1.米国雇用統計とは
米国雇用統計とは米国の雇用情勢、つまり就業者・失業者の人数の統計で最も重要といわれる経済指標です。米国の経済規模は全世界の約20%を占め、世界最大の経済大国です。そのうち約70%を個人消費が占めています。

すなわち米国経済の良し悪しは個人消費が増えるか減るかにかかっており、米国雇用統計はその動向を占う重要な指標であると言えます。米国の就業者数が増え、失業者数が減ると消費が増え景気が良くなる可能性が高まります。また逆に就業者数が減り、失業者数が増えると個人所得が減りますので消費が減り景気が悪くなる可能性が高まるのです。

2.雇用統計の詳細
・失業率
16歳以上の働く意思を持つ労働力人口のうち失業者の占める割合。

・非農業部門雇用者数
農業部門を除く産業分野で政府機関・民間企業に雇用されている人の数。従業者数約4500万人。対象事業社数は約59万社、全米の約1/3にあたります。失業率の家計調査と異なり農業従事者、自営業は含みません(15年3月時点)。毎月20万人程度増加した場合、失業率は低下していくとみられています。
3.米国雇用統計の影響力は?
超大国アメリカの金融政策は、世界中の中央銀行の金融政策に影響しますので、世界中の株式相場・債券市場・外国為替に多大な影響力を及ぼします。米国中央銀行である連邦準備制度理事会(FRB)は金融政策の決定に当たっては雇用統計を重要視していますので注目度は最高レベルといえます。
4.米国雇用統計の注意点
雇用統計は米国の雇用情勢を網羅しており、非常に有効な指標です。しかし、次のような注意点があります。

①失業率と非農業部門雇用者数が調査対象数や調査方法の違いから整合性が無い場合があります。(失業率が低下しているにもかかわらず、非農業部門雇用者数が増加していないケースなどがあります)

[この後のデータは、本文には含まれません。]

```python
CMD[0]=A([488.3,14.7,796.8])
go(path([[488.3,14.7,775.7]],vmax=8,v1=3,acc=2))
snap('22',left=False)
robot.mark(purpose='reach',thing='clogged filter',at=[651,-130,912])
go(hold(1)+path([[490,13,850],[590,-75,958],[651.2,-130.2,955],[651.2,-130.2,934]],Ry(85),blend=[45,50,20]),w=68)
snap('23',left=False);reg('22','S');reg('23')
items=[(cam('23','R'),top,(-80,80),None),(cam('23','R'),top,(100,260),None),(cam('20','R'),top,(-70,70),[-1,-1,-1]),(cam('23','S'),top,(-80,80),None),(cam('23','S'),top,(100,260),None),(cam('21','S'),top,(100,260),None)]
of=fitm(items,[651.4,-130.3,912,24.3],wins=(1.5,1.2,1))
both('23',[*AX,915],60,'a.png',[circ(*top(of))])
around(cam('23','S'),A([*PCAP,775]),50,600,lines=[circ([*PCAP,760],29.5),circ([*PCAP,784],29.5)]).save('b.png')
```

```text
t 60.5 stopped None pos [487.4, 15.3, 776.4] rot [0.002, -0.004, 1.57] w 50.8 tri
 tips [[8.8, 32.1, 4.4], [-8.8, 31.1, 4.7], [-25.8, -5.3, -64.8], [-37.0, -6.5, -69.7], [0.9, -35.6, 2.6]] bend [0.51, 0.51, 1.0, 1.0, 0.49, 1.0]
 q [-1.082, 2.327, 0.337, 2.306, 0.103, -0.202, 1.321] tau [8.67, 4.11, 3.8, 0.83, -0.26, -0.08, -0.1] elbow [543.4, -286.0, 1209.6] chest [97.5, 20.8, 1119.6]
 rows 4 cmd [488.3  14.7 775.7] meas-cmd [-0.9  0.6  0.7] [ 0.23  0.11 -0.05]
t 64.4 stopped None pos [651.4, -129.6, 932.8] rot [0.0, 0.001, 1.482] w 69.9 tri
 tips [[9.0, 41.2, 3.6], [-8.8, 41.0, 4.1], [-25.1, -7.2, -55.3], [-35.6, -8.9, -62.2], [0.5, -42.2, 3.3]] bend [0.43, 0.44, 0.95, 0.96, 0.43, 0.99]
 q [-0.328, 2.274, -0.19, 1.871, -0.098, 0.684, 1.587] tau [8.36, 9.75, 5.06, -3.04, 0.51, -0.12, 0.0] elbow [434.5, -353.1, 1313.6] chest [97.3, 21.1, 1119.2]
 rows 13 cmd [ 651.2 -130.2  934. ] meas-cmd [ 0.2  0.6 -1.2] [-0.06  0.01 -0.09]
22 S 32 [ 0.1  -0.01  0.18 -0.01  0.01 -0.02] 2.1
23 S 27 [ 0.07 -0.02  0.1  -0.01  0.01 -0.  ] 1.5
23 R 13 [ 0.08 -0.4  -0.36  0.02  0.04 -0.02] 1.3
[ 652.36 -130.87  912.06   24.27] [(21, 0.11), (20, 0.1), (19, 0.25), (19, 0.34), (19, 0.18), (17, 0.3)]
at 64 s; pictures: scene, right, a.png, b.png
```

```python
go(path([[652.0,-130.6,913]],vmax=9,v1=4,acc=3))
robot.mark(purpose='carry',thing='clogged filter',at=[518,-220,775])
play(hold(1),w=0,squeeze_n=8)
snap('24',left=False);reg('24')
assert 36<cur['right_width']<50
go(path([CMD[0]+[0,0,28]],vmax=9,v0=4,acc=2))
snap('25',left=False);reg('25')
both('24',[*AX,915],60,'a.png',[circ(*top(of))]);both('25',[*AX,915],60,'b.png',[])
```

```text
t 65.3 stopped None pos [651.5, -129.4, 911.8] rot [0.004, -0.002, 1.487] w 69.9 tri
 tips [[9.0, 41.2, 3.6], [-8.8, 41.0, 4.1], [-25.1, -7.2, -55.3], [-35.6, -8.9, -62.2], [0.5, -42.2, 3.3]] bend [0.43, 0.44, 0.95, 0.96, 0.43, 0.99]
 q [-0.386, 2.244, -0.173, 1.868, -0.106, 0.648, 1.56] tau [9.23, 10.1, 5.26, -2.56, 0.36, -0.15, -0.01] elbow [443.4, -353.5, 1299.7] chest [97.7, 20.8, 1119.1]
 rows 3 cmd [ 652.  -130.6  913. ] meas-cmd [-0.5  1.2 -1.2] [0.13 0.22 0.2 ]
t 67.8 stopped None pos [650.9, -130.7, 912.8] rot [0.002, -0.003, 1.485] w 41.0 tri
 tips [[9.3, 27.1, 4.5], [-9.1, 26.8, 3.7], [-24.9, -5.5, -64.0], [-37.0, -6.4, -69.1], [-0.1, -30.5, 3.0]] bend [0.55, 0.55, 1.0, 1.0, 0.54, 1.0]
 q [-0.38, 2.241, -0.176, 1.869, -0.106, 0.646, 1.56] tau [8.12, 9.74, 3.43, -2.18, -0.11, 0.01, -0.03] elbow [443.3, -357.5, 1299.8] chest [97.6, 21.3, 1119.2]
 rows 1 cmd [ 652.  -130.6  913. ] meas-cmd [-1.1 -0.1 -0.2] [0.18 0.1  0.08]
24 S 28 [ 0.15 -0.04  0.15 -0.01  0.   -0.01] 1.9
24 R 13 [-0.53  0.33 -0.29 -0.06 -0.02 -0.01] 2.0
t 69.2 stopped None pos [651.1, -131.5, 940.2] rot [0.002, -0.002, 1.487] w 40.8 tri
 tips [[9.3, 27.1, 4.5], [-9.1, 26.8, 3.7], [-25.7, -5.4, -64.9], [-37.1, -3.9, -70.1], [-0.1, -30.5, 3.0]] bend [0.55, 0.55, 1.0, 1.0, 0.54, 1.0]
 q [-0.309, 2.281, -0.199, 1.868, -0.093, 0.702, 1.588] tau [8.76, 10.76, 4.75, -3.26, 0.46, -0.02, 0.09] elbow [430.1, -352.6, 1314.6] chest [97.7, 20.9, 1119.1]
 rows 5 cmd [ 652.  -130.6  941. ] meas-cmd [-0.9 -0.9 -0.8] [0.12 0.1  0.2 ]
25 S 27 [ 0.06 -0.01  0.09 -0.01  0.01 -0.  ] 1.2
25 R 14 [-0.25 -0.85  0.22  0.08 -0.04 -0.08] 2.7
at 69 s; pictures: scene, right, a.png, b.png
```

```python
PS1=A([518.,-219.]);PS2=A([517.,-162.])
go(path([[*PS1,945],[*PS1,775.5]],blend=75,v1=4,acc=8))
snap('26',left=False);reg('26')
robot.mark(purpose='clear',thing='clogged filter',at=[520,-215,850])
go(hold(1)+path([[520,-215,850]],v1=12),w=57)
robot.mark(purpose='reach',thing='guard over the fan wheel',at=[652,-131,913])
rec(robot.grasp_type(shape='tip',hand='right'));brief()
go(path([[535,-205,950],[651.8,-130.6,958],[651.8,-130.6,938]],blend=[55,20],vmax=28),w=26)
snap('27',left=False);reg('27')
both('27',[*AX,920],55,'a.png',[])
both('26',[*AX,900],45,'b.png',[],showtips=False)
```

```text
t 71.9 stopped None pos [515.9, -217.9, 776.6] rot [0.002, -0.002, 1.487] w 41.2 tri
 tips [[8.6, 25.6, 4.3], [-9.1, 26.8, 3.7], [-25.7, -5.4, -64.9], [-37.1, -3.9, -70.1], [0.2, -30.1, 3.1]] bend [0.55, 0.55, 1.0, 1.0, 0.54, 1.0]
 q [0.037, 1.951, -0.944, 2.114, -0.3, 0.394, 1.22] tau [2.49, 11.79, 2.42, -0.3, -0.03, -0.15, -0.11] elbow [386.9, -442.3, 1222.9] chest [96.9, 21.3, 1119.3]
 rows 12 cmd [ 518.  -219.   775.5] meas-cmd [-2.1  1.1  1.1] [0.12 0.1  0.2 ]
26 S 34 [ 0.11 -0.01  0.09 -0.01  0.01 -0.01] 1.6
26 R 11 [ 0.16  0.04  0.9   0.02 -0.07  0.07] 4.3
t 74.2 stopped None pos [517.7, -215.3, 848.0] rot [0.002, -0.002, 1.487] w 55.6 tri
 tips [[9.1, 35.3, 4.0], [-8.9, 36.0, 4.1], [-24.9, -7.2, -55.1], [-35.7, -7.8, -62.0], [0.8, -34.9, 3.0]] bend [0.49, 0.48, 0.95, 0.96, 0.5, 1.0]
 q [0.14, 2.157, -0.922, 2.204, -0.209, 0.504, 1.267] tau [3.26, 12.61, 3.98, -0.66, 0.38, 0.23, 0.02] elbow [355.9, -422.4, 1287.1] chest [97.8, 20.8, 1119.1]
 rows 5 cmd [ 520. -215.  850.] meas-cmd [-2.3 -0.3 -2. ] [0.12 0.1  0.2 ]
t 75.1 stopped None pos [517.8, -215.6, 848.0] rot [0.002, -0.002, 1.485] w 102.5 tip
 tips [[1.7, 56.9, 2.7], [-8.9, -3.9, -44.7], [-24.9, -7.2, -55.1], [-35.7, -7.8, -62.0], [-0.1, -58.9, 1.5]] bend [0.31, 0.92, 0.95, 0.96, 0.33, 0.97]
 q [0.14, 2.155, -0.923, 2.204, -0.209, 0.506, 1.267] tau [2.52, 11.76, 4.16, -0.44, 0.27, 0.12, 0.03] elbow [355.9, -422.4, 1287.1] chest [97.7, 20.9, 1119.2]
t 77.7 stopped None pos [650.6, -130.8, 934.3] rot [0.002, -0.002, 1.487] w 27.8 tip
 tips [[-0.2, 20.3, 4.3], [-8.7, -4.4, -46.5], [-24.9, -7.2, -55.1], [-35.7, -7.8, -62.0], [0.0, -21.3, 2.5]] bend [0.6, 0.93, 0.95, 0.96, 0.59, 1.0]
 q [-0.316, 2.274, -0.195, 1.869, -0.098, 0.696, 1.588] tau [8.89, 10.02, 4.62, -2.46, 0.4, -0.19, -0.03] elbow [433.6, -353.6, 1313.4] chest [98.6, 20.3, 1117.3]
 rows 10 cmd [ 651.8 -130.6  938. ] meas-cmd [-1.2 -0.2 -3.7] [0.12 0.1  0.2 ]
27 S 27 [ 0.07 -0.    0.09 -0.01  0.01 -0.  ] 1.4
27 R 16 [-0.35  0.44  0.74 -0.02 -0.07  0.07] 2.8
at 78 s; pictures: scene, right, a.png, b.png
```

②季節要因による変動があり、数字の振れ幅が大きくなりがちです。季節要因の例としては年末のクリスマス商戦などで小売等の部門の雇用が増加するケースなどがあります。

③雇用統計は遅行指標と言われます。

④国勢調査などで大規模な臨時雇用があった時など一時的な要因で雇用者数が増える場合があります。
5.発表期間・発表時期
米国雇用統計の発表期間はアメリカ労働省の労働統計局です。発表日時は、毎月第一金曜日。米国東部時間8時30分に前月分が発表されます。日本時間ではアメリカが夏時間の場合は21時30分、冬時間の場合は22時30分になります。